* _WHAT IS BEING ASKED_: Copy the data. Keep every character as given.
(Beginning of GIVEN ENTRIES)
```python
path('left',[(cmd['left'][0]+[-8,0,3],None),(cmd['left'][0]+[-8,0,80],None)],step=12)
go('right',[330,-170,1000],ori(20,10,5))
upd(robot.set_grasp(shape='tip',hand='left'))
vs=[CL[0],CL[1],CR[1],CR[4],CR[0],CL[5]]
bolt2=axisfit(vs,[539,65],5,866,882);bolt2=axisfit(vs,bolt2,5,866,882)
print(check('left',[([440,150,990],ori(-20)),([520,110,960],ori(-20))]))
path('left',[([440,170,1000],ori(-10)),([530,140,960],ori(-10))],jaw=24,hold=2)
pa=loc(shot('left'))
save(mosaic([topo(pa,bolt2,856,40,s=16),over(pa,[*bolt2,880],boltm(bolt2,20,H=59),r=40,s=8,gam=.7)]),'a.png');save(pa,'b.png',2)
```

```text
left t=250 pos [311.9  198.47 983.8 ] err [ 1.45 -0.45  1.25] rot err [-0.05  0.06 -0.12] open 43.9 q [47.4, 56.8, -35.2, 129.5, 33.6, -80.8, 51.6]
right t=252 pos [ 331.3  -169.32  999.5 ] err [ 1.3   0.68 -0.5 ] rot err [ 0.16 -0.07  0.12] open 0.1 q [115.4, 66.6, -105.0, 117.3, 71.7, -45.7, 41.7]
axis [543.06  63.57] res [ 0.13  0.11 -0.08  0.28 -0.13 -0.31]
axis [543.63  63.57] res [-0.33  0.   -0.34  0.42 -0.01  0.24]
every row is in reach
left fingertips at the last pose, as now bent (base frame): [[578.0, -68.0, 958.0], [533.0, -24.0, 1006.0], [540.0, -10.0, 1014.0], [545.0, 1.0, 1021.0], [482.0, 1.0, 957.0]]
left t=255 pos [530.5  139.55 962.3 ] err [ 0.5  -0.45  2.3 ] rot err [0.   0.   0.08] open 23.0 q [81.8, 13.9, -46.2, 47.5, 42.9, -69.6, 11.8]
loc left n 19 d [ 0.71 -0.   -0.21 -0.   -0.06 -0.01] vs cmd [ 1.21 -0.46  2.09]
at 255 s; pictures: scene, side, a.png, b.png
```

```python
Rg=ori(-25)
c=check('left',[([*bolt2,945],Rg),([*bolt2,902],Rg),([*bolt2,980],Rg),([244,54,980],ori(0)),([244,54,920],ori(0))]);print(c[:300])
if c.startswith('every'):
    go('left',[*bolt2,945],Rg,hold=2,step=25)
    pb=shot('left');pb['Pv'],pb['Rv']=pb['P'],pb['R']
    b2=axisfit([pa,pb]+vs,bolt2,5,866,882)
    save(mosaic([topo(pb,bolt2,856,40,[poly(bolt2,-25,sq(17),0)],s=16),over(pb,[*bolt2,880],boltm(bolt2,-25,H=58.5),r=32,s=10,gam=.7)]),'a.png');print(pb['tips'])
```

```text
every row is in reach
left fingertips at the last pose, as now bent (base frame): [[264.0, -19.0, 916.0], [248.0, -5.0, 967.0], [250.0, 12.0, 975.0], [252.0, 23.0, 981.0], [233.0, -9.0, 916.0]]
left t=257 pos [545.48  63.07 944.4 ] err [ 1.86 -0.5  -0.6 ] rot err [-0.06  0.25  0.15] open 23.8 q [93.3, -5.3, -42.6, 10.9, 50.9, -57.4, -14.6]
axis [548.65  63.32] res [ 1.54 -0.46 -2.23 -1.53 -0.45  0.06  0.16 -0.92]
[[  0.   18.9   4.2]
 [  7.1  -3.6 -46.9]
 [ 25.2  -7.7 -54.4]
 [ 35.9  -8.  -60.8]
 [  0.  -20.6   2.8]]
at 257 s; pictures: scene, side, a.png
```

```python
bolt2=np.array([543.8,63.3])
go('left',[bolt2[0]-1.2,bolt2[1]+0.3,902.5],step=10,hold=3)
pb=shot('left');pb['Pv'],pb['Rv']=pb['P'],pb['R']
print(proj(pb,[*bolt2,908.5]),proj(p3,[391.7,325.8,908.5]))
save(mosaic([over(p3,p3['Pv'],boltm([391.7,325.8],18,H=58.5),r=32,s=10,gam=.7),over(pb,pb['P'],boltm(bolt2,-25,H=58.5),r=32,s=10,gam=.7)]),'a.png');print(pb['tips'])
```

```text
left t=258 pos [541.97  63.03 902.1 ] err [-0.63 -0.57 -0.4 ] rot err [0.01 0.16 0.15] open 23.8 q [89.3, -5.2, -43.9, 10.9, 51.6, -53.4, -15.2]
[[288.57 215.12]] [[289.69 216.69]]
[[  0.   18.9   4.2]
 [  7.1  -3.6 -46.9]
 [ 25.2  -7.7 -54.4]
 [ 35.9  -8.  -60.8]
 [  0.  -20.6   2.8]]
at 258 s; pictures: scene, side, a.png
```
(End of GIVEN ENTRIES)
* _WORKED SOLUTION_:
```python
path('left',[(cmd['left'][0]+[-8,0,3],None),(cmd['left'][0]+[-8,0,80],None)],step=12)
go('right',[330,-170,1000],ori(20,10,5))
upd(robot.set_grasp(shape='tip',hand='left'))
vs=[CL[0],CL[1],CR[1],CR[4],CR[0],CL[5]]
bolt2=axisfit(vs,[539,65],5,866,882);bolt2=axisfit(vs,bolt2,5,866,882)
print(check('left',[([440,150,990],ori(-20)),([520,110,960],ori(-20))]))
path('left',[([440,170,1000],ori(-10)),([530,140,960],ori(-10))],jaw=24,hold=2)
pa=loc(shot('left'))
save(mosaic([topo(pa,bolt2,856,40,s=16),over(pa,[*bolt2,880],boltm(bolt2,20,H=59),r=40,s=8,gam=.7)]),'a.png');save(pa,'b.png',2)
```

```text
left t=250 pos [311.9  198.47 983.8 ] err [ 1.45 -0.45  1.25] rot err [-0.05  0.06 -0.12] open 43.9 q [47.4, 56.8, -35.2, 129.5, 33.6, -80.8, 51.6]
right t=252 pos [ 331.3  -169.32  999.5 ] err [ 1.3   0.68 -0.5 ] rot err [ 0.16 -0.07  0.12] open 0.1 q [115.4, 66.6, -105.0, 117.3, 71.7, -45.7, 41.7]
axis [543.06  63.57] res [ 0.13  0.11 -0.08  0.28 -0.13 -0.31]
axis [543.63  63.57] res [-0.33  0.   -0.34  0.42 -0.01  0.24]
every row is in reach
left fingertips at the last pose, as now bent (base frame): [[578.0, -68.0, 958.0], [533.0, -24.0, 1006.0], [540.0, -10.0, 1014.0], [545.0, 1.0, 1021.0], [482.0, 1.0, 957.0]]
left t=255 pos [530.5  139.55 962.3 ] err [ 0.5  -0.45  2.3 ] rot err [0.   0.   0.08] open 23.0 q [81.8, 13.9, -46.2, 47.5, 42.9, -69.6, 11.8]
loc left n 19 d [ 0.71 -0.   -0.21 -0.   -0.06 -0.01] vs cmd [ 1.21 -0.46  2.09]
at 255 s; pictures: scene, side, a.png, b.png
```

```python
Rg=ori(-25)
c=check('left',[([*bolt2,945],Rg),([*bolt2,902],Rg),([*bolt2,980],Rg),([244,54,980],ori(0)),([244,54,920],ori(0))]);print(c[:300])
if c.startswith('every'):
    go('left',[*bolt2,945],Rg,hold=2,step=25)
    pb=shot('left');pb['Pv'],pb['Rv']=pb['P'],pb['R']
    b2=axisfit([pa,pb]+vs,bolt2,5,866,882)
    save(mosaic([topo(pb,bolt2,856,40,[poly(bolt2,-25,sq(17),0)],s=16),over(pb,[*bolt2,880],boltm(bolt2,-25,H=58.5),r=32,s=10,gam=.7)]),'a.png');print(pb['tips'])
```

```text
every row is in reach
left fingertips at the last pose, as now bent (base frame): [[264.0, -19.0, 916.0], [248.0, -5.0, 967.0], [250.0, 12.0, 975.0], [252.0, 23.0, 981.0], [233.0, -9.0, 916.0]]
left t=257 pos [545.48  63.07 944.4 ] err [ 1.86 -0.5  -0.6 ] rot err [-0.06  0.25  0.15] open 23.8 q [93.3, -5.3, -42.6, 10.9, 50.9, -57.4, -14.6]
axis [548.65  63.32] res [ 1.54 -0.46 -2.23 -1.53 -0.45  0.06  0.16 -0.92]
[[  0.   18.9   4.2]
 [  7.1  -3.6 -46.9]
 [ 25.2  -7.7 -54.4]
 [ 35.9  -8.  -60.8]
 [  0.  -20.6   2.8]]
at 257 s; pictures: scene, side, a.png
```

```python
bolt2=np.array([543.8,63.3])
go('left',[bolt2[0]-1.2,bolt2[1]+0.3,902.5],step=10,hold=3)
pb=shot('left');pb['Pv'],pb['Rv']=pb['P'],pb['R']
print(proj(pb,[*bolt2,908.5]),proj(p3,[391.7,325.8,908.5]))
save(mosaic([over(p3,p3['Pv'],boltm([391.7,325.8],18,H=58.5),r=32,s=10,gam=.7),over(pb,pb['P'],boltm(bolt2,-25,H=58.5),r=32,s=10,gam=.7)]),'a.png');print(pb['tips'])
```

```text
left t=258 pos [541.97  63.03 902.1 ] err [-0.63 -0.57 -0.4 ] rot err [0.01 0.16 0.15] open 23.8 q [89.3, -5.2, -43.9, 10.9, 51.6, -53.4, -15.2]
[[288.57 215.12]] [[289.69 216.69]]
[[  0.   18.9   4.2]
 [  7.1  -3.6 -46.9]
 [ 25.2  -7.7 -54.4]
 [ 35.9  -8.  -60.8]
 [  0.  -20.6   2.8]]
at 258 s; pictures: scene, side, a.png
```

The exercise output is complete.